Philippine Navy Golf Club
- Interactive map of Philippine Navy Golf Club
- 14°31′25″N 121°02′03″E﻿ / ﻿14.5236°N 121.0341°E

Club information
- Location: Taguig, Philippines
- Established: 1976
- Type: Public
- Owner: Philippine Navy Golf Club Inc.
- Operator: Philippine Navy Golf Club Inc.

= Philippine Navy Golf Club =

Public golf course in Taguig, Philippines

The Philippine Navy Golf Club is a public golf course and club in Fort Bonifacio, Taguig, Metro Manila, Philippines.

==History==
The Philippine Navy Golf Club was developed at the site of the former Fort Andres Bonifacio Military Reservation which covers lands that were formerly inalienable or could not be sold or disposed of through other means. On September 29, 1965, then President Diosdado Macapagal issued Proclamation No. 461 which separated portions of land from the reservation and declared them as part of the AFP Officers' Village and also made the transferred land alienable and disposable except for areas reserved for public or quasi-judicial purposes.

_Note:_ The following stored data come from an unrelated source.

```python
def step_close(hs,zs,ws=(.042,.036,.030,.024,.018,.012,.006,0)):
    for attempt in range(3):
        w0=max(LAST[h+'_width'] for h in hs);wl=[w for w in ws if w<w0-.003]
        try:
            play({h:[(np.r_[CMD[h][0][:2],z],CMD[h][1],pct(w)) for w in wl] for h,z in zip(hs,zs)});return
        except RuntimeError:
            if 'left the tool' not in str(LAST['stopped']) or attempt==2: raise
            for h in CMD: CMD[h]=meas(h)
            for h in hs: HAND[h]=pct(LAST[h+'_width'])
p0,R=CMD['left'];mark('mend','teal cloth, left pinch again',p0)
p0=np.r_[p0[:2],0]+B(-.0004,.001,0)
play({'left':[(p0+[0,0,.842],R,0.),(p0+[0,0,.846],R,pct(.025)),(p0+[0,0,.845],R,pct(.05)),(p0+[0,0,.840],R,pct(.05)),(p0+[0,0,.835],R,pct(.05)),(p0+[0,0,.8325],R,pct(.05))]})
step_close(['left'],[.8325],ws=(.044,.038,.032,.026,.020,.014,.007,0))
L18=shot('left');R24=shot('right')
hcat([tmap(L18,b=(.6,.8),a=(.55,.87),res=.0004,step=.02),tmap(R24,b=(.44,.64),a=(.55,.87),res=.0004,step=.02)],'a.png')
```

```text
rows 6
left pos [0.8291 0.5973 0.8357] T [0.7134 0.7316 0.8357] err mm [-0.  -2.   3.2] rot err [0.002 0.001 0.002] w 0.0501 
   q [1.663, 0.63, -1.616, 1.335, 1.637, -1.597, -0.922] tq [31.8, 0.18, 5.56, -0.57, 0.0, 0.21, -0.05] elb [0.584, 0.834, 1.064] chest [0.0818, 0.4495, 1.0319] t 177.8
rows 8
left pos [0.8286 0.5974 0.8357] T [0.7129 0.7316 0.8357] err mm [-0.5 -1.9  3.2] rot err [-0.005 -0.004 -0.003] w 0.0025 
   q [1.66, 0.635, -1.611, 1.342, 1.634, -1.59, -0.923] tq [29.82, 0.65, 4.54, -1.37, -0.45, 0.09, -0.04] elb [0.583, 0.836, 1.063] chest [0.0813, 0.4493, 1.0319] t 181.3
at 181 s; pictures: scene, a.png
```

The Navy Golf Club was developed in 1976, upon the proposal of Philippine Navy Flag Officer-in-Command Admiral Ernesto Ogbinar. The Navy set up the Philippine Navy Golf Club Inc. to manage the golf club.

===Land ownership dispute===
The status of the golf course's land was in dispute. It was argued that the Philippine Navy wrongly took over lots owned by Merardo Abaya, Ruben Follosco, Elias Santa Clara and the heirs of Angelito Maglonzo which were part of the AFP Officers' Village to develop a golf course. The Philippine Navy insists that the golf course was built in inalienable land citing Proclamation No. 461 and pointed out the golf course' purpose as a security buffer and training ground for the navy to support its claim that the golf course should be considered as public land. However the legal case culminated in 2020, with the Supreme Court ruling in favor of Abaya, Fullosco, Santa Clara, and Maglonzo. The high court disagreed with the Navy's arguments pointed out that Proclamation No. 461 which was issued in 1965 can't be used to claim land intended as housing for military veterans for other purposes.